A tunnel link between Malta and Gozo could soon become a reality with four bidders passing the first test to win the lucrative contract.
Those in the running will now face significant scrutiny to be able to make it to a final two and kick off discussions with the state to get ambitious plans approved.
Whoever wins will have complete control over the concession for the tunnel link, earning all the income of the tolls at the expense of funding the massive project.
The four bidders have finally been revealed, so Lovin Malta took a closer look at the candidates for the money-making concession:
1.Salini Impregilo S.p. A
An Italian industrial group that specialises in construction and civil engineering. Headquartered in Milan, Salini Impregilo is the largest Italian engineering and general contractor group and a global player in the industry.
The company is active in over 50 countries spread on five continents with more than 35,000 workers.
Its got experience from the construction of dams and hydroelectric plants to roads, motorways, railways, metro systems, and even hospitals.
2.Equitix – Itochu – Yapi Merkezi – Makyol – Egis Consortium
A multinational consortium of companies from across the globe have come together to bid for the lucrative project.

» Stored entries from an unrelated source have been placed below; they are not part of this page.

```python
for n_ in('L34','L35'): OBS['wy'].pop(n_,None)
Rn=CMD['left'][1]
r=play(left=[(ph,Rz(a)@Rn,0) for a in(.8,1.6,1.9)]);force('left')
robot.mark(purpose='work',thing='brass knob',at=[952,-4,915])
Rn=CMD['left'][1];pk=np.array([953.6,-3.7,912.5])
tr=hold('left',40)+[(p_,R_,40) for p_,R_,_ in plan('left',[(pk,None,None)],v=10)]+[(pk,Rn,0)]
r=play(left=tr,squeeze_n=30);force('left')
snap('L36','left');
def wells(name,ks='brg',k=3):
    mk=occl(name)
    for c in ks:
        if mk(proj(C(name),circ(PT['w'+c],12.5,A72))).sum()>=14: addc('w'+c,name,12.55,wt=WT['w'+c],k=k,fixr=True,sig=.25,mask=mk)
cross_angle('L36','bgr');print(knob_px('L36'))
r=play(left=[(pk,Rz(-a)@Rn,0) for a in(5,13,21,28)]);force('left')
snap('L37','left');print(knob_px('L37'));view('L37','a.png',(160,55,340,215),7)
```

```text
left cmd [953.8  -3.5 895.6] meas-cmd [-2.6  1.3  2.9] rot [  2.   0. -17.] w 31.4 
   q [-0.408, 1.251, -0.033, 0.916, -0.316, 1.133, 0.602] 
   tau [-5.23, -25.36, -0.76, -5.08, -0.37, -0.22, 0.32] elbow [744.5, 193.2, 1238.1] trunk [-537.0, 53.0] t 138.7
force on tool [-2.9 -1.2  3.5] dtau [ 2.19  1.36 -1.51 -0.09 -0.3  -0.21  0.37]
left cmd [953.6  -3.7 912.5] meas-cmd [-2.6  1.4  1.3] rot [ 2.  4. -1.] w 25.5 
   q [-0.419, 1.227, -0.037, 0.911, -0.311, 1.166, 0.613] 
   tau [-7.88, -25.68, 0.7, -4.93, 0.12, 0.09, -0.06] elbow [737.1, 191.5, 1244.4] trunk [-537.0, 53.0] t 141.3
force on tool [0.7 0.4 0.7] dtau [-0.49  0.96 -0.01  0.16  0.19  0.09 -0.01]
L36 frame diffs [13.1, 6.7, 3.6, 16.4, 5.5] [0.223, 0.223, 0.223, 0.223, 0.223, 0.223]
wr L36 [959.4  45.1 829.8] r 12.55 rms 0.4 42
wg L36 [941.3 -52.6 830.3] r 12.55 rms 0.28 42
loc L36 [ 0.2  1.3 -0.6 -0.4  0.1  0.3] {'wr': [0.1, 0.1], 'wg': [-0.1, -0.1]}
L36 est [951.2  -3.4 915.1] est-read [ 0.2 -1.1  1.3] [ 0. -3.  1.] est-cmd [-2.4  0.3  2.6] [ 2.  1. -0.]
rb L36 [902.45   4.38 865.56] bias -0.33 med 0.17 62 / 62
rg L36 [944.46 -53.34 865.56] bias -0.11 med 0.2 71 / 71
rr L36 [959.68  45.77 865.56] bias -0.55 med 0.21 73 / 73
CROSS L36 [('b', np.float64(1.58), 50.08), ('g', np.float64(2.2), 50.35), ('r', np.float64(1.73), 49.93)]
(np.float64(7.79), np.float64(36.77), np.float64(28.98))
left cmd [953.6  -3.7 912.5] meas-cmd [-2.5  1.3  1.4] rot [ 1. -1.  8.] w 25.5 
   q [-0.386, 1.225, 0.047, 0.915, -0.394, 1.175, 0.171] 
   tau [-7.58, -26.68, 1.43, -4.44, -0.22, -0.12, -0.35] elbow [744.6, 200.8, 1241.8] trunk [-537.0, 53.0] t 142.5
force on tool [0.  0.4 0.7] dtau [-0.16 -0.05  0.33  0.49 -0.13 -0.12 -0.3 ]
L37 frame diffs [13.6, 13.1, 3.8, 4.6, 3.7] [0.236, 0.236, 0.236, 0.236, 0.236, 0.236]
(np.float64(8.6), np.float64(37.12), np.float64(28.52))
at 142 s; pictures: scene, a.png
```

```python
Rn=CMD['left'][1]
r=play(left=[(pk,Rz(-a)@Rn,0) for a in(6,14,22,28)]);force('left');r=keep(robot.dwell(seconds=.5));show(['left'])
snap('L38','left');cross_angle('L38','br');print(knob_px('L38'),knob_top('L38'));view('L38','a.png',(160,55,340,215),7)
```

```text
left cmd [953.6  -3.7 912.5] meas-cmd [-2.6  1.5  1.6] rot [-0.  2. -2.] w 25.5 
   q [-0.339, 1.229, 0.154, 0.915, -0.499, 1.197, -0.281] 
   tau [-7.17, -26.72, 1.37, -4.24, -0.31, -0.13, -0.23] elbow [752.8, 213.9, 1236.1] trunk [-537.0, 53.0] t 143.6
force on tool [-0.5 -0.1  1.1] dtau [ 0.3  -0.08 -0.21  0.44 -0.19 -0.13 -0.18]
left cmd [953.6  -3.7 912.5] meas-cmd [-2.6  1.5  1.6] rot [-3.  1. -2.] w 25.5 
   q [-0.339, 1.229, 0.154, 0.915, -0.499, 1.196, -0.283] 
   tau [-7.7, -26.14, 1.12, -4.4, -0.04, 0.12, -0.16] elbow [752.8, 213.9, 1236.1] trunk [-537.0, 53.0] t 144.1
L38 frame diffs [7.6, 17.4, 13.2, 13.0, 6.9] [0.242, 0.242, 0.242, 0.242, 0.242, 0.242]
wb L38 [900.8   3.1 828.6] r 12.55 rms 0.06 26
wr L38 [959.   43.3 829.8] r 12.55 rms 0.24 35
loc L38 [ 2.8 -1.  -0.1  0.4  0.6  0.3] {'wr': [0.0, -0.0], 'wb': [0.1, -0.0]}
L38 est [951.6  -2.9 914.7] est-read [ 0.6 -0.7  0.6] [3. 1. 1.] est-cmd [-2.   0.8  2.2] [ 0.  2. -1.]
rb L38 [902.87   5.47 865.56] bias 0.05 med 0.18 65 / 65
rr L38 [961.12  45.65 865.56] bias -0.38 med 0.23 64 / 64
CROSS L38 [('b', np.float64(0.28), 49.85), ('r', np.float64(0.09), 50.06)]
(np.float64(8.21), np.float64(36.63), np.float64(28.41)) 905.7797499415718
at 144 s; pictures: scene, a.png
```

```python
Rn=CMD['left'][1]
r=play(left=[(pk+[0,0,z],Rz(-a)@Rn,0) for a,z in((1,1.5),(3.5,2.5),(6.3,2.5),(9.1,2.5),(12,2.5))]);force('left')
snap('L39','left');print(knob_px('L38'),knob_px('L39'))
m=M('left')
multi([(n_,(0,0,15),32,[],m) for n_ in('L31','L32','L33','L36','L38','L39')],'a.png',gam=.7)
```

It’s made up of UK (Equitix), Japanese (Itochu), Turkish (Yapi Merkezi, Maykol), and France (Egis).
Itochu is one of the world’s biggest companies, ranking 215th on Fortune’s Global 500 list in 2017, generating an annual revenue of
They got significant experience in the field too with Egis Group and Yapi Merkez, involved in significant infrastructure within their respective countries.
3.Malta Gozo Fixed Link Limited
Only one of the four bidders is registered on the Malta Business Registry, and it’s led by the Chetcuti family, behind Hugo’s chain fame.
The Hugo’s brand is typically associated with hospitality with their hotels and clubs lining the Paceville strip.
Unlike its competitors, its experience in such large scale projects is minimal. However, they must have shown some capabilities to get the project finished and pass the initial test.
4. CGYI Malta Gozo Consortium
A mystery. Searches online yield few results for the final bidder. Little is known about the consortium. However, it is undoubtedly foreign run. Infrastructure Malta head Frederick Azzopardi said the Chetcuti’s were the only Malta-registered company.
So what are the plans?
According to documents published earlier this year, the tunnel is to have a life above 120 years and will have to cater for a minimum of 9,000 vehicles per day.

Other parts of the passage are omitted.